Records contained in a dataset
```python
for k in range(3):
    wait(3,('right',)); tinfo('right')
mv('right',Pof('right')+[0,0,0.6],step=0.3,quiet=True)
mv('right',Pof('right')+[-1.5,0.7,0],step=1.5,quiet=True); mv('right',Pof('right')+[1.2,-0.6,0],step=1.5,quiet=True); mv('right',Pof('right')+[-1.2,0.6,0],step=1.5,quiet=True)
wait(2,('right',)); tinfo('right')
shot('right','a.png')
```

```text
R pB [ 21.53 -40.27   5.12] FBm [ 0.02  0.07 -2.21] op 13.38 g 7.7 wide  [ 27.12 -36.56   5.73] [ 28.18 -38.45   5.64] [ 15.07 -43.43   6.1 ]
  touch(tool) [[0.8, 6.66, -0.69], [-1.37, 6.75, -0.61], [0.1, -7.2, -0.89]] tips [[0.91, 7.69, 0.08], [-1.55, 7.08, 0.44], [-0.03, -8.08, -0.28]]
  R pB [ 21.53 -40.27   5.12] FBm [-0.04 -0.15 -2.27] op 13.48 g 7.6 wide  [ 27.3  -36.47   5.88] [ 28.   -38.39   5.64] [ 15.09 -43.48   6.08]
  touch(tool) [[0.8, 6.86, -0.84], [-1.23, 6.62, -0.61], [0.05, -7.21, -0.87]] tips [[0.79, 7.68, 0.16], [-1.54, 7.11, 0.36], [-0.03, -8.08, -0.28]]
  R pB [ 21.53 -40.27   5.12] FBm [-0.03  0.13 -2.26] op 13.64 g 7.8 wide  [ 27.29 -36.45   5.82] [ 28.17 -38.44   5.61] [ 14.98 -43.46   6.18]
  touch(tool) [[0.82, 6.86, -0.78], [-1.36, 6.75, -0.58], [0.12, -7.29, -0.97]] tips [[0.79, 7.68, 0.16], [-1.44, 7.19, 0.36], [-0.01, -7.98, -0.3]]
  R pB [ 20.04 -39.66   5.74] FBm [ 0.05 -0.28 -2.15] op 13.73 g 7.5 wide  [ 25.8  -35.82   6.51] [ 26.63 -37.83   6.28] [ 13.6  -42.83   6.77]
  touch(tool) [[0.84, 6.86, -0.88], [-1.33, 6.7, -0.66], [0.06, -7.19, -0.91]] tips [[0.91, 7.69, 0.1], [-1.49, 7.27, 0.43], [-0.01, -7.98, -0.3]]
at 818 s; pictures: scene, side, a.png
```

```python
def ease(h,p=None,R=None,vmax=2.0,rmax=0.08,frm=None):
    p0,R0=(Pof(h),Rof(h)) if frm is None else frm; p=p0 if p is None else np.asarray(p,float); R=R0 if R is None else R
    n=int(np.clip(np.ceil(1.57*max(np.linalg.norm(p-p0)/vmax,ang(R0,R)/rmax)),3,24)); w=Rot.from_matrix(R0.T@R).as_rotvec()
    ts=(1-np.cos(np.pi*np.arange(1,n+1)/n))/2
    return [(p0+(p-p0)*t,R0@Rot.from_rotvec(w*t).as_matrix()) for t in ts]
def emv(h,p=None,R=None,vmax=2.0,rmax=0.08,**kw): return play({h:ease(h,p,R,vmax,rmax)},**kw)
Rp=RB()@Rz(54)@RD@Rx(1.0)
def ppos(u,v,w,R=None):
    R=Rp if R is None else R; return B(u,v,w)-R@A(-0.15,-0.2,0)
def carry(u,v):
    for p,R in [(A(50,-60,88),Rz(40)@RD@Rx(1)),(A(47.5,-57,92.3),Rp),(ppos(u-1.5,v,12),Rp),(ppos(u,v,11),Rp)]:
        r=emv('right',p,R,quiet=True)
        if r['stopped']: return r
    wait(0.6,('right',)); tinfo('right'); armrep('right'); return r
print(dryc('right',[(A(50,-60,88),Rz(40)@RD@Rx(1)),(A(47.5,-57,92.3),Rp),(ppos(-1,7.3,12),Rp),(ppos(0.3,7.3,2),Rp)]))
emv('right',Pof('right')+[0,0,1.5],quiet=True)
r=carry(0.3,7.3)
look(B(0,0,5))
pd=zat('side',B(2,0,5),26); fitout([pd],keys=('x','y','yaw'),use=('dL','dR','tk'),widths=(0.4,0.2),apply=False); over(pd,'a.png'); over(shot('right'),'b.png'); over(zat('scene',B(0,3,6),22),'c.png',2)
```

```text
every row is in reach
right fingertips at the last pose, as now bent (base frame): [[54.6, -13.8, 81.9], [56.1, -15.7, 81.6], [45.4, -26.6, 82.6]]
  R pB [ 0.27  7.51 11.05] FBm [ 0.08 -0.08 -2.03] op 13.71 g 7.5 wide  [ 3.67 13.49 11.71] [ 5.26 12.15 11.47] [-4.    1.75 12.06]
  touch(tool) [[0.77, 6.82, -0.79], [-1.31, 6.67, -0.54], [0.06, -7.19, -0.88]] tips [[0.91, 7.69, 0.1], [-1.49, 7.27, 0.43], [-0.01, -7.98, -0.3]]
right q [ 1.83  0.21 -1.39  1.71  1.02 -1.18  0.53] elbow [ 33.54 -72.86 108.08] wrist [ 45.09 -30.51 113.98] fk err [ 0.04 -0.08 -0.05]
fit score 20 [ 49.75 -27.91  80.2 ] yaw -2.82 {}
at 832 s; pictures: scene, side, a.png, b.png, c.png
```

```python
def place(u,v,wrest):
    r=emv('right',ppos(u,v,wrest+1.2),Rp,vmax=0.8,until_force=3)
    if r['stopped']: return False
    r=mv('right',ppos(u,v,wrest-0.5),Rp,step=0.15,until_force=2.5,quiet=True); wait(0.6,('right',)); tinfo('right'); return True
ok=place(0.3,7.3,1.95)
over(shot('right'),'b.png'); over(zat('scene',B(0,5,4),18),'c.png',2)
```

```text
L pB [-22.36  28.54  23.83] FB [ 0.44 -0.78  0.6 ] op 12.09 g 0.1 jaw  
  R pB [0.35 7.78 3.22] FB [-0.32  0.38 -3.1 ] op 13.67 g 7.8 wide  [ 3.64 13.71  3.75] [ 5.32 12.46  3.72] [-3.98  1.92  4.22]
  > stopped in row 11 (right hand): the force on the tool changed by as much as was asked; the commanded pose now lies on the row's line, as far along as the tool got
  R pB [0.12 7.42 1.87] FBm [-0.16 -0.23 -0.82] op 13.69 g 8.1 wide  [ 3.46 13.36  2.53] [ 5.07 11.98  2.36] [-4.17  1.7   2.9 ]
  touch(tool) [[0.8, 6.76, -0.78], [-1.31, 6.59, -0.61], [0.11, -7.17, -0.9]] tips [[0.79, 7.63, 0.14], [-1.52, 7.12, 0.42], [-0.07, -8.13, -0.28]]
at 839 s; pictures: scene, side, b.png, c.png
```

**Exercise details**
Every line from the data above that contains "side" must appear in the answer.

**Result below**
at 818 s; pictures: scene, side, a.png
pd=zat('side',B(2,0,5),26); fitout([pd],keys=('x','y','yaw'),use=('dL','dR','tk'),widths=(0.4,0.2),apply=False); over(pd,'a.png'); over(shot('right'),'b.png'); over(zat('scene',B(0,3,6),22),'c.png',2)
at 832 s; pictures: scene, side, a.png, b.png, c.png
at 839 s; pictures: scene, side, b.png, c.png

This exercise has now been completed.